For projects in the PHP 50,000 to PHP 300,000 range — which covers most of the renovation work Filipino homeowners actually do — a credit line lets you start work when you need to, draw funds as contractor invoices come due, and stop paying interest the moment you repay. A fixed loan for the same amount forces you to guess your total cost upfront (almost always wrong) and start the interest clock on all of it whether you spend it this week or two months from now.
Not Burning the Credit Line
Credit flexibility is only useful if you don’t treat the available balance as money you already have. A few things that keep it manageable:
- Borrow for repairs that prevent bigger damage. Fixing a leaking roof before rainy season costs a fraction of repairing water damage to walls, ceilings, and electrical systems after four months of monsoon rain gets inside. That’s a sensible use of credit. Buying a new living room set because the limit was available is a different conversation.
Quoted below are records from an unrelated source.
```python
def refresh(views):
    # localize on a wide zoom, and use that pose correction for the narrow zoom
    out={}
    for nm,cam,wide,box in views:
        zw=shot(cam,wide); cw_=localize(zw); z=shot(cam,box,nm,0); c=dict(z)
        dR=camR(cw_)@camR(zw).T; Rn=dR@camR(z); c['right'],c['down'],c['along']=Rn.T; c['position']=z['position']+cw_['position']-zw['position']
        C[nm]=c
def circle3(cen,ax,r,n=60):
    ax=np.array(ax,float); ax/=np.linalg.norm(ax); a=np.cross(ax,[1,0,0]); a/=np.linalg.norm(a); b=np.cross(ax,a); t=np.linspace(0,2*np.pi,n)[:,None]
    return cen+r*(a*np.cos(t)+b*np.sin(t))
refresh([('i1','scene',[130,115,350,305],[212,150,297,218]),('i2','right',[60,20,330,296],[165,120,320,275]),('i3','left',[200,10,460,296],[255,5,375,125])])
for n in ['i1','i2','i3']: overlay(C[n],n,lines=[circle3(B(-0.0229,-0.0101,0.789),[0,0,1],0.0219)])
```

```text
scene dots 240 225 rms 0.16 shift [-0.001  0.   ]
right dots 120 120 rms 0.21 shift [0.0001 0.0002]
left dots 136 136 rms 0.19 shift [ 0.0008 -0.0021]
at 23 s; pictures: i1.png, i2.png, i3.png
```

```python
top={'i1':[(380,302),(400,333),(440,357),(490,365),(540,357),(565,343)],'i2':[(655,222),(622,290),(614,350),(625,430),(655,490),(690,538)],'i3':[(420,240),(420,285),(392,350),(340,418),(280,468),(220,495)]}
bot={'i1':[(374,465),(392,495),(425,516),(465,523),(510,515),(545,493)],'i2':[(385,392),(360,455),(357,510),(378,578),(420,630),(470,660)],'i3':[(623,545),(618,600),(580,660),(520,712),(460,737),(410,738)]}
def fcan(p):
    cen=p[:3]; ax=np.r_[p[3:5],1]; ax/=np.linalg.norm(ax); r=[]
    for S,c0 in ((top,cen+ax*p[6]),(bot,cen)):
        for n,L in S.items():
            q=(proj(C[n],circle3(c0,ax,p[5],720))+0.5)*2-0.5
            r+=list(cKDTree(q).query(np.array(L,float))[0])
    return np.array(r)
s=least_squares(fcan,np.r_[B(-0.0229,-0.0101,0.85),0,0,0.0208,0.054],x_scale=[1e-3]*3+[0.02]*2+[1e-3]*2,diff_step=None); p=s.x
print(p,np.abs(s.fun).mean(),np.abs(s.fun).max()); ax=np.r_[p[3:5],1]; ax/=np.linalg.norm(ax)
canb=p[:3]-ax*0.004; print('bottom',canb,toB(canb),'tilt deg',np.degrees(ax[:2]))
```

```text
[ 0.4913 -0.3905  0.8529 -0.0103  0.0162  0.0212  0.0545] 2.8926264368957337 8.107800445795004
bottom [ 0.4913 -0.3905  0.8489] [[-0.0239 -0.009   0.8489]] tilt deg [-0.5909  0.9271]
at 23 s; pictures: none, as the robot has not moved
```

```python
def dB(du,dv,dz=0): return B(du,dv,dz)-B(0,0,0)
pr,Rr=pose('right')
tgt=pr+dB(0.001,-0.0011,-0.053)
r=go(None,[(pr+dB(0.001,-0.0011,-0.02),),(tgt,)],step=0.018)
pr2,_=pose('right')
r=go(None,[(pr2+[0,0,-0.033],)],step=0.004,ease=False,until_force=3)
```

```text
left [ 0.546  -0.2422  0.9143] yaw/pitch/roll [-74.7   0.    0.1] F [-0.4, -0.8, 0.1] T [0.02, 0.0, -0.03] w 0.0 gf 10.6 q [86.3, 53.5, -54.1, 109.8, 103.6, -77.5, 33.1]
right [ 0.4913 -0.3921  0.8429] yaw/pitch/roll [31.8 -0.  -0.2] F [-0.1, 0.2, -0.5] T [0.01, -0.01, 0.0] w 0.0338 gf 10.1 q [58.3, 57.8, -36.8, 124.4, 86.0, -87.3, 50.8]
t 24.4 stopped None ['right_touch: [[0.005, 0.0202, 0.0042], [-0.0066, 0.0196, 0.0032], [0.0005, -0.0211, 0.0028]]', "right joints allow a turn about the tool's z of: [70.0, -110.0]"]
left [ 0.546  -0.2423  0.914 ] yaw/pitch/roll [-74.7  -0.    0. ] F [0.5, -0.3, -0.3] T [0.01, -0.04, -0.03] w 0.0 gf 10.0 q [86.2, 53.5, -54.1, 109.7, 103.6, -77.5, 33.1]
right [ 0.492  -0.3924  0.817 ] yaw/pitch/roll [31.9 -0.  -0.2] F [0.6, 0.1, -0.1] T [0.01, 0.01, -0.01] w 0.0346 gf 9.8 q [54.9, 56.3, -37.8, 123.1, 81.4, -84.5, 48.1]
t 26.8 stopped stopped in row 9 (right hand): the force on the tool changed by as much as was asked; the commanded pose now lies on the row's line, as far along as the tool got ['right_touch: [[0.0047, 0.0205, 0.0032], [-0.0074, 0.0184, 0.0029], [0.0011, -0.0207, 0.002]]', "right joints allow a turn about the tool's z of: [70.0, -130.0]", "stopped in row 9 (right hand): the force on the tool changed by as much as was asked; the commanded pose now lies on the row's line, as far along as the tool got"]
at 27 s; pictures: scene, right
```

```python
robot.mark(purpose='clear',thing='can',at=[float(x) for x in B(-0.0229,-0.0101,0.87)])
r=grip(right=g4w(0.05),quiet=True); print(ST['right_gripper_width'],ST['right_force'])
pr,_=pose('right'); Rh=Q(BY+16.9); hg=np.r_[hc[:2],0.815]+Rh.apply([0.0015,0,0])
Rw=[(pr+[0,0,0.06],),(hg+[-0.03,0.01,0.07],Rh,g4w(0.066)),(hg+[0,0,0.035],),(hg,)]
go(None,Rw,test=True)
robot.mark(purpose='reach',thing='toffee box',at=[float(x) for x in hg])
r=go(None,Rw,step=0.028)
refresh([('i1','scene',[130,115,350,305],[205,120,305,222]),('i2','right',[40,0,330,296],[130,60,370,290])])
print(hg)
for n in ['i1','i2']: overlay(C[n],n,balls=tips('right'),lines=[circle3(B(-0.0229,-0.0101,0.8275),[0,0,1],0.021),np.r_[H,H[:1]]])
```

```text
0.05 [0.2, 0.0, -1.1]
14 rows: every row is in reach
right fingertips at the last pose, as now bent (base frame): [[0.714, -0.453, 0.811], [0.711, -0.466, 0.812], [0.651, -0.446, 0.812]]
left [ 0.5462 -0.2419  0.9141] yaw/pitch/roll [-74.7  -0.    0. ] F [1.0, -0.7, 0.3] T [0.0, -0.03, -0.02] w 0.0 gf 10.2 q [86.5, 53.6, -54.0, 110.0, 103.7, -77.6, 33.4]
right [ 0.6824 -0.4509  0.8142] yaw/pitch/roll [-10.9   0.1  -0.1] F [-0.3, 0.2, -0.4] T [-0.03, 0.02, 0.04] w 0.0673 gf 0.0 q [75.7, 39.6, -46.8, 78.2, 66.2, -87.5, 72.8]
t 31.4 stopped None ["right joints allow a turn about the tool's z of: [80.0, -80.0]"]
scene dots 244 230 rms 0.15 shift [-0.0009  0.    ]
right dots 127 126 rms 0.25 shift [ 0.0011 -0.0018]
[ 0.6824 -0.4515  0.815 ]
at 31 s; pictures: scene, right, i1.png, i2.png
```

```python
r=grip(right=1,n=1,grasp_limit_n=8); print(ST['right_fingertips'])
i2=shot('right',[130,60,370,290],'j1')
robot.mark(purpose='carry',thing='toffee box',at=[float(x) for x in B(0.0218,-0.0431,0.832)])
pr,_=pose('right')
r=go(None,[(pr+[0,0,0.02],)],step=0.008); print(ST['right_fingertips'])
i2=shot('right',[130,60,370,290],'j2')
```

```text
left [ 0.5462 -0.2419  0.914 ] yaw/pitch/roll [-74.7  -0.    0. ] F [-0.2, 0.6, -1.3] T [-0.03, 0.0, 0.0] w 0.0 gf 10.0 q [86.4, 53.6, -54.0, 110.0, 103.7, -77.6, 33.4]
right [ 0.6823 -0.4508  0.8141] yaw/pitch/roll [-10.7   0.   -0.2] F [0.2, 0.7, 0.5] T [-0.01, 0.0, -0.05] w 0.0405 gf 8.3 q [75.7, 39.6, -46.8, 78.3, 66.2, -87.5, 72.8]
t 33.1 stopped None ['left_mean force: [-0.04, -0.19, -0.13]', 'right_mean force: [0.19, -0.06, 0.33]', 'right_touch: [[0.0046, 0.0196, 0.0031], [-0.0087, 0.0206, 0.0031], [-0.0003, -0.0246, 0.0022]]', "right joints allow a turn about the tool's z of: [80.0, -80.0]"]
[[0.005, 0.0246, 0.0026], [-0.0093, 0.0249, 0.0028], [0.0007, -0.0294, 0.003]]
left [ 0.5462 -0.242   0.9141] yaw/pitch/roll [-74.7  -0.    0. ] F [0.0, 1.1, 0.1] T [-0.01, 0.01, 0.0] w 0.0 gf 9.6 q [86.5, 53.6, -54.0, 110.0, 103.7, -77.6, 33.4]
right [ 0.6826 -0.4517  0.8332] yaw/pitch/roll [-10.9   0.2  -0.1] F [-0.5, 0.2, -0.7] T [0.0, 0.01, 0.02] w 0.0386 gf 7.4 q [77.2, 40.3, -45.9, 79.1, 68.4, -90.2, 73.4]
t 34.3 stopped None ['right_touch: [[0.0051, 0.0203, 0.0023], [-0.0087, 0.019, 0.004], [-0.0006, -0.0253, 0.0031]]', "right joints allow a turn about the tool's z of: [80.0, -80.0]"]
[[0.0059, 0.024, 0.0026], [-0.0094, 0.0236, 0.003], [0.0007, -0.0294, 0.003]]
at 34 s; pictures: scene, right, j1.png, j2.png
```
- Filipino contractors typically work on progress billing — you pay a percentage at each milestone rather than everything upfront. Match your credit draws to those milestones. If the contractor asks for 30% down, 30% at rough-in, and 40% at completion, pull exactly those amounts at exactly those stages.
- Repay during strong months. Freelancer income in the Philippines often peaks in Q4 when international clients increase spending. If you’re renovating in Q3, plan the repayment schedule around Q4 cash flow. The revolving nature of a credit line means your repaid capacity is available again if something else comes up.
- And read the terms before signing anything. Interest rates, processing fees, late penalties, and how the revolving reset works — these vary between providers, and the differences compound over months of active borrowing. Five minutes of reading the fine print saves you from surprises that are much harder to fix later.
Where This Is Going
The Philippine construction industry is projected to reach $66.41 billion by 2031, growing at roughly 6.5% annually. Residential work remains the biggest segment. The construction sector’s value-added grew 9% year-over-year in Q3 2024, with banking system loans for construction up 13.4% during the first eight months of that year. Filipinos are spending on their homes — building new ones, yes, but also fixing, extending, and improving what they’ve got.
Fixed bank loans were designed for buying property in one transaction. They weren’t designed for the way renovation spending actually happens — in stages, across weeks or months, with costs that shift as the project develops. Credit lines fill that gap. They’re not replacing home loans. They’re handling the work that home loans were never built for. And for the homeowner in Quezon City whose bathroom has needed retiling for two years because applying for a full bank loan felt like overkill — that gap closing is overdue.